Un problema de salud pública emergente

   Desde la Medicina Preventiva, el consumo recreativo de óxido nitroso se considera un problema emergente por varias razones. En primer lugar, por su crecimiento sostenido entre jóvenes. En segundo lugar, por la falsa percepción de seguridad que lo rodea. Y en tercer lugar, por la dificultad para detectarlo a tiempo.

   A diferencia de otras sustancias, el "gas de la risa" no deja rastros evidentes ni genera síntomas inmediatos en muchos casos. Esto retrasa el diagnóstico y complica la intervención precoz.

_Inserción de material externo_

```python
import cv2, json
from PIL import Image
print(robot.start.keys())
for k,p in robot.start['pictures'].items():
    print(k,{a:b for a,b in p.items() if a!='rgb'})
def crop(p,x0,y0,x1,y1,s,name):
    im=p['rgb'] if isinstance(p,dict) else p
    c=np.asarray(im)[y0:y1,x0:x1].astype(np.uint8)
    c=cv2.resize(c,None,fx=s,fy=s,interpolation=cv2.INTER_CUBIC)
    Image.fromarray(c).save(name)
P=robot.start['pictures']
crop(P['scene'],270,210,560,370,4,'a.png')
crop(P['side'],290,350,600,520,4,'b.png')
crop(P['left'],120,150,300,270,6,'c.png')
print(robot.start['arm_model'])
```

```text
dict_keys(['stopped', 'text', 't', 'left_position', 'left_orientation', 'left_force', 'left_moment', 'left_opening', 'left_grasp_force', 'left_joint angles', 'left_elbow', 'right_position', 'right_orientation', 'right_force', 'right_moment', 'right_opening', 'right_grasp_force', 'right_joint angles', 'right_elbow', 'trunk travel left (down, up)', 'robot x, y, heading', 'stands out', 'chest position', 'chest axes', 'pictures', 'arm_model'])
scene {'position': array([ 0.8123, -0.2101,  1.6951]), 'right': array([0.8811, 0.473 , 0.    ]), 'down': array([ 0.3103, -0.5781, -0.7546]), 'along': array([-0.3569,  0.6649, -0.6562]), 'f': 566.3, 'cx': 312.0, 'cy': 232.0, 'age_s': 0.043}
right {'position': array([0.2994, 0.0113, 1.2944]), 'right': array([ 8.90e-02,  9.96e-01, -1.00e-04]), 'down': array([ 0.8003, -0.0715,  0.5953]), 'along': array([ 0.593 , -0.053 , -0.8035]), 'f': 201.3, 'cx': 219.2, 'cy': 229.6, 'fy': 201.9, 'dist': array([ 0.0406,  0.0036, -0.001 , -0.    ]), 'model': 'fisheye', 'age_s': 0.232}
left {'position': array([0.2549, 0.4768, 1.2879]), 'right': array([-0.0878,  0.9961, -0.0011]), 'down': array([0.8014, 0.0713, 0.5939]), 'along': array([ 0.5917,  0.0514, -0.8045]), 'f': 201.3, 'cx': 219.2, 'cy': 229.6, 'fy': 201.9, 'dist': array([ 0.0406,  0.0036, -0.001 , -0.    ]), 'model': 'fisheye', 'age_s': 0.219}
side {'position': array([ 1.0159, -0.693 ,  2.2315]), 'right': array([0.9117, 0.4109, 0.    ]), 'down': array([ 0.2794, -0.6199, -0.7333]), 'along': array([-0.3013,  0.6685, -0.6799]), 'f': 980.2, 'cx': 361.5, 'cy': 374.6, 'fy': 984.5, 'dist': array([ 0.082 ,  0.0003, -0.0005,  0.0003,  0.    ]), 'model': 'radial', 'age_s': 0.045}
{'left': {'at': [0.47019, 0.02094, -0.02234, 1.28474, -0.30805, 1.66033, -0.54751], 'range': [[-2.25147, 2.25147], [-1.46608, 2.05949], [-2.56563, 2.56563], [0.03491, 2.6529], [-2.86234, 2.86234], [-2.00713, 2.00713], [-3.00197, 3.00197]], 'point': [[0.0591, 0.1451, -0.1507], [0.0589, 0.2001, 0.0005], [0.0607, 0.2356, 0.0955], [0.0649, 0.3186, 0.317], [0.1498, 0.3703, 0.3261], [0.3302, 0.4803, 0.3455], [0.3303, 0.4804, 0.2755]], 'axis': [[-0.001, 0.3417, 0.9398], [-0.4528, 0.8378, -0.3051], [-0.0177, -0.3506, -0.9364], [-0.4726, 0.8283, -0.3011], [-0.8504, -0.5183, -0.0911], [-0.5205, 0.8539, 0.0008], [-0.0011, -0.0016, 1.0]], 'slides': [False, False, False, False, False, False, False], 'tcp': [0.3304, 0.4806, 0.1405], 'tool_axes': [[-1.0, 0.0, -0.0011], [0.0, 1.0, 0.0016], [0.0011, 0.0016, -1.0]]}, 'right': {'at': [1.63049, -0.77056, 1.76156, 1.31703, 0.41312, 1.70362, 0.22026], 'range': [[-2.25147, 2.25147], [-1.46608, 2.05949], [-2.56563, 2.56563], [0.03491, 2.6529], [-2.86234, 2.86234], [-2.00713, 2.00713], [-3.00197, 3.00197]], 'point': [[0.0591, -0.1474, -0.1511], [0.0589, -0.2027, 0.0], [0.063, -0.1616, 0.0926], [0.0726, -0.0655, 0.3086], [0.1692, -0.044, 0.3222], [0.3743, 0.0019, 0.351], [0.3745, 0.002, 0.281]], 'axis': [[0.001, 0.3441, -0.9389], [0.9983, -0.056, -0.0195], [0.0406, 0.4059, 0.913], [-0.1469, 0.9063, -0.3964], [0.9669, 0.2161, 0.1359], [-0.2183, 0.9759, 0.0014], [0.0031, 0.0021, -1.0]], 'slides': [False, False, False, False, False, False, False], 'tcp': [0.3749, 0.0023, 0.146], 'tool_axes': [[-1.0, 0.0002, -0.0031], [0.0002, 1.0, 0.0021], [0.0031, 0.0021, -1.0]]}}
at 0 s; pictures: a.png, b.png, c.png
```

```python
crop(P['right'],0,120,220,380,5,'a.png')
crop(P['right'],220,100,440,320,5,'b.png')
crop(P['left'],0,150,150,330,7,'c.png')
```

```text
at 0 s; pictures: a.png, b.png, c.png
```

   Además, su disponibilidad en el mercado —muchas veces sin regulación efectiva— facilita el acceso y dificulta el control. La venta de cartuchos, originalmente destinados a usos industriales o gastronómicos, se ha convertido en una vía indirecta de distribución para el consumo recreativo.

Qué se puede hacer

   Frente a este escenario, los especialistas coinciden en que la respuesta debe ser integral. No alcanza con advertencias aisladas ni con medidas punitivas. Se requiere una combinación de educación, regulación y atención sanitaria.

   Las campañas de sensibilización son clave para desmontar la idea de que se trata de una sustancia inofensiva. Informar sobre los riesgos reales, especialmente los neurológicos, es fundamental para prevenir su consumo.

   También se plantean medidas regulatorias, como limitar la venta de óxido nitroso para usos no autorizados o controlar su distribución en espacios de ocio. En algunos países, ya se avanzó en la prohibición de su venta con fines recreativos.

   En el ámbito sanitario, es fundamental capacitar a los profesionales para reconocer los signos de consumo y actuar de forma temprana. Esto incluye la derivación a especialistas en neurología, toxicología o adicciones, según el caso.

Más allá del individuo

   Como ocurre con otros fenómenos de consumo, la responsabilidad no recae únicamente en las personas. El enfoque de salud pública pone el acento en los determinantes sociales, culturales y económicos que favorecen estas prácticas.

   La normalización del consumo en redes sociales, la falta de información y la accesibilidad del producto son factores que contribuyen al problema. Por eso, las intervenciones deben ir más allá del ámbito individual y abordar el contexto en el que se produce.

Un riesgo subestimado

   El "gas de la risa" representa un ejemplo claro de cómo una sustancia con usos médicos legítimos puede convertirse en un riesgo cuando se utiliza fuera de control. Su apariencia inofensiva y sus efectos breves lo vuelven especialmente engañoso.

   Sin embargo, la evidencia acumulada en los últimos años muestra que sus consecuencias pueden ser graves, especialmente en el plano neurológico. Y, lo que es más preocupante, muchas veces irreversibles.

   En un contexto donde nuevas formas de consumo emergen con rapidez, el desafío para la salud pública es anticiparse, informar y actuar antes de que los daños se multipliquen.

   Porque, detrás de la risa momentánea que promete el óxido nitroso, puede esconderse un problema mucho más serio de lo que parece.